Monday, October 25, 2010

How Glenn Beck convinced me to leave the Republican Party

Yesterday, I was a Republican. Today, well, I’m still a Republican, but that’s only until I can re-register. Glenn Beck, the anathema of everybody and the very popular host on Fox News, convinced me to leave the Republican Party. If you’ve read this far, it probably means Glenn Beck wasn’t who you thought he was: just another crazy Republican. He’s not who you think he is, and his ideas aren’t as crazy as you think they are. He wrote a book called “Common Sense,” and is what it claims to be. Before you make another snipe at everyone at Fox News or call him crazy, read this book; see if it makes sense. Try to understand him and this position; it’s the Democratic thing to do. But even if you care only for Democrat/Republican power, this opinion is surging in popularity and it would be prudent, even for strategic reasons alone, to read it so you know how to fight it.


The great thing about being convinced through reason is you don’t have any hard feeling about it. In fact, you’re somewhat grateful to the convincer because your old ways were wrong and erroneous. This has happened to me many times, but it has happened acutely twice. The first time was in listening to Bill Clinton on a proposition for clean energy a few years ago. I wanted to see him speak (convinced that I would vote against the bill). After his speech, I had completely changed my mind. And I was happy I did it.

Today, a similar thing happened. Glenn Beck talked about the Corrupt Two Party System. I’ve often talked about the Corrupt Two Party System. You’ve often talked about the Corrupt Two Party System. It’s bad. Congress has 13% approval ratings, 95% of incumbents get reelected. There is a serious problem with this system! Beck asks why we are playing into it. He says we’re playing into it every time we vote against someone or some party. We’re not voting for leaders; we’re voting for colors. We ought to judge candidates not by the color of their party, but by the content of their character.

It is all a game. They’re both the same. They both want the government bigger and you more dependent on it. The vilification of the other side is a red herring. The issues which make blood boil (gay marriage, abortion) are making us hate each other and not see/notice/have time to care about the massive increases in debt and spending that are going on, the erosion of our rights and incomes in exchange for peace, safety and comfort. We owe $13 trillion (every one of us owes ~$43,000). We have another $100 trillion in unfunded liabilities (e.g. social security). We have a spending problem, and this problem is turning us and our children into the servants of our debtors.

Bush spent trillions on a war because it, “woulda’ been worse if we didn’t.” Obama spent trillions on a bailout because it, “woulda’ been worse if we didn’t.” This game has been going on for a century. One crisis to the next, there is always some urgent need for our money. And when that ran out, the crises didn’t. We started spending our children’s money. There always has to be a crisis for the system to survive. It reminds me of the need for perpetual war in Orwell’s 1984: “War is Peace.” But instead of wars with guns (we have some of those, too) the war is Red vs. Blue. “Sure my party lacks principles, but at least the right color is in power.”

Make politicians into public servants again. Give them term limits (some of our congress people have served longer than Fidel Castro). Fairly redistrict. Move tax day right before election day (ever notice how they’re as far apart on the calendar as can be?). Hold them equally accountable for the laws they pass (no get-out-of-jail-free cards for ‘errors’ on taxes).

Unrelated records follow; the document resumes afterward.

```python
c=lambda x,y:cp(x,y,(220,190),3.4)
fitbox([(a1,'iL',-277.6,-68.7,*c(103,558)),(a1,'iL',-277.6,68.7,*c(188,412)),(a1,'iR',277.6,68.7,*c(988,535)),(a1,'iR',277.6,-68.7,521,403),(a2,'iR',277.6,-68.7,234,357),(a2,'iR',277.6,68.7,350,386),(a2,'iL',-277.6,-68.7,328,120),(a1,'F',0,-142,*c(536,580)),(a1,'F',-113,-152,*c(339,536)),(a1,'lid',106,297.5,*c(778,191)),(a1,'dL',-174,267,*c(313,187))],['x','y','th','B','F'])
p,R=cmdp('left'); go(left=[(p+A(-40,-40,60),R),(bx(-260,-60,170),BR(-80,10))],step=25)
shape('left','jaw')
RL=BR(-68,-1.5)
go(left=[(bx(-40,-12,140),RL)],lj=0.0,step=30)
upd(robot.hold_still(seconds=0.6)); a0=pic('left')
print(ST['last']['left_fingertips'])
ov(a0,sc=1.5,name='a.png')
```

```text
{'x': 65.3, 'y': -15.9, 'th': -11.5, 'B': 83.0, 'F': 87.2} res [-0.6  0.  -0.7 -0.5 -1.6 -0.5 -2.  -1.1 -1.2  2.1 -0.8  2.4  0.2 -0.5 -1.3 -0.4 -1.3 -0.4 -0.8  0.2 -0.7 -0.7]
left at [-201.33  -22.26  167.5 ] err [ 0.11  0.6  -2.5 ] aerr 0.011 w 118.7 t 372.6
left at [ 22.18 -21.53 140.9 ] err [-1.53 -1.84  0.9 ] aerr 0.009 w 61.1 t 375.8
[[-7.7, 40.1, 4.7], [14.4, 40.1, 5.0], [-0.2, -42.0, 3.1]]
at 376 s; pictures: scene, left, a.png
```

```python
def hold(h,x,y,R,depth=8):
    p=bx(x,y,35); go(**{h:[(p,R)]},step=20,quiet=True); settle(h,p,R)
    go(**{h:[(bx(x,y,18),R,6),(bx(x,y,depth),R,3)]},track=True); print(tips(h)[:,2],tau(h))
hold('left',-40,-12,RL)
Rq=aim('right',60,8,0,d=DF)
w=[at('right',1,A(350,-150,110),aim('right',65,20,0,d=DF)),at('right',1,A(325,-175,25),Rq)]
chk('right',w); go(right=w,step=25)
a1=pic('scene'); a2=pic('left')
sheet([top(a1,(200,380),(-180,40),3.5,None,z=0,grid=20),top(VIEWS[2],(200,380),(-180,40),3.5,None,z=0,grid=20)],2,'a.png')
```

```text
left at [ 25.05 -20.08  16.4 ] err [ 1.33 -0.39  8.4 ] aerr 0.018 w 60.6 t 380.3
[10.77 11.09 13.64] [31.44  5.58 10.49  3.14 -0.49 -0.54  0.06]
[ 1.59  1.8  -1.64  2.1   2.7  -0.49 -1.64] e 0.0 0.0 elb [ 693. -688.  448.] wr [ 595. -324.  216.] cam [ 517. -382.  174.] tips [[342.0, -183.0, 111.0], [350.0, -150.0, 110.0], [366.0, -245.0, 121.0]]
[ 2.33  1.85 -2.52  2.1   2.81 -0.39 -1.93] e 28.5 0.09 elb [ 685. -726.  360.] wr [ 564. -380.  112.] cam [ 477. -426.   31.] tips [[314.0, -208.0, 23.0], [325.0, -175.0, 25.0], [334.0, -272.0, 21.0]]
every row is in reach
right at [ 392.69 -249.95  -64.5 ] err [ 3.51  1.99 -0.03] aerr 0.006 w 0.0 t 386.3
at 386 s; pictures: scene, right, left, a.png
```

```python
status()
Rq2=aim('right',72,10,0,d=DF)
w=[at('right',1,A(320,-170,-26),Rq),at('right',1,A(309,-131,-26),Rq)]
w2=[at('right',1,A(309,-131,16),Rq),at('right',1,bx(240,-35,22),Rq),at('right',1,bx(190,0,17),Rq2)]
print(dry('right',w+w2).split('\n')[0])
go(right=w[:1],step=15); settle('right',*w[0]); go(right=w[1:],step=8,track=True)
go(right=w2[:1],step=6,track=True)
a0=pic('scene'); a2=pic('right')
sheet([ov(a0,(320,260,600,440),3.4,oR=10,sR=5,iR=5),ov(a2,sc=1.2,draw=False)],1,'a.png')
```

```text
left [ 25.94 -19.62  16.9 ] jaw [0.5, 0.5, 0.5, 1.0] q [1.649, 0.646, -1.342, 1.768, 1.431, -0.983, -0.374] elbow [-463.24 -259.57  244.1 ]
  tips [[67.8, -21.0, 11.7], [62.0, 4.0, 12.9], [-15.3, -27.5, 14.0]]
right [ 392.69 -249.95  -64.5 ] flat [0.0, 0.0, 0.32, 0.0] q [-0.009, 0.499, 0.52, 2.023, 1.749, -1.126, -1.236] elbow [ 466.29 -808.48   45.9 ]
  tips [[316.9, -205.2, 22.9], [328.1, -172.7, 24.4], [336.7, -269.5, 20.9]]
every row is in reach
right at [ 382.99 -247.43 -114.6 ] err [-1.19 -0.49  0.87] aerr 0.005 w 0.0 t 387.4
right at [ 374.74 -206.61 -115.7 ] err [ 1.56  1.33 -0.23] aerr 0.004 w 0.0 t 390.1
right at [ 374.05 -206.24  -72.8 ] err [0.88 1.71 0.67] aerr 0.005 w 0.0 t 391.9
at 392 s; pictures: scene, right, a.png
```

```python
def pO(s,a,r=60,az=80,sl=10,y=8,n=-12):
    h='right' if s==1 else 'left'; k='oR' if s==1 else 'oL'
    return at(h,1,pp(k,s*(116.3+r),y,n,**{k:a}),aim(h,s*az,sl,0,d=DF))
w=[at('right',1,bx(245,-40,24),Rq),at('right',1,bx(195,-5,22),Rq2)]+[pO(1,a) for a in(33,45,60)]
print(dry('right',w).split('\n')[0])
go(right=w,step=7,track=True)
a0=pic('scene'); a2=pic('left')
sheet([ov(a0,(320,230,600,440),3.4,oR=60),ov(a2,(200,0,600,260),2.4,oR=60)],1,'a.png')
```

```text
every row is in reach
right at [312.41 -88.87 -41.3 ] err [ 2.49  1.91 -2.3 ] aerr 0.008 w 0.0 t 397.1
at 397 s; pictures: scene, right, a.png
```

All that to say: I’m independent. I want out of the Corrupt Two Party System. I’m returning to common sense and I’m voting for people who can balance a budget, red, blue or neither. I’ll start there. Once we’re out of the spending tailspin, we can start to talk about other issues. I want comfy incumbents, safe with campaign contributions and gerrymandered districts, to be afraid of We the People; I want unaffiliated candidates to be viable. And I will work to bring this about with my pen and my ballot. All the other issues which the parties talk about are important, but not if our country collapses under the weight of its own debt or if our freedom and livelihoods are corroded away, right by right, dollar by dollar, into nothing, by fear of class warfare/terrorism.

There is a way out of the Corrupt Two Party System: leave your party.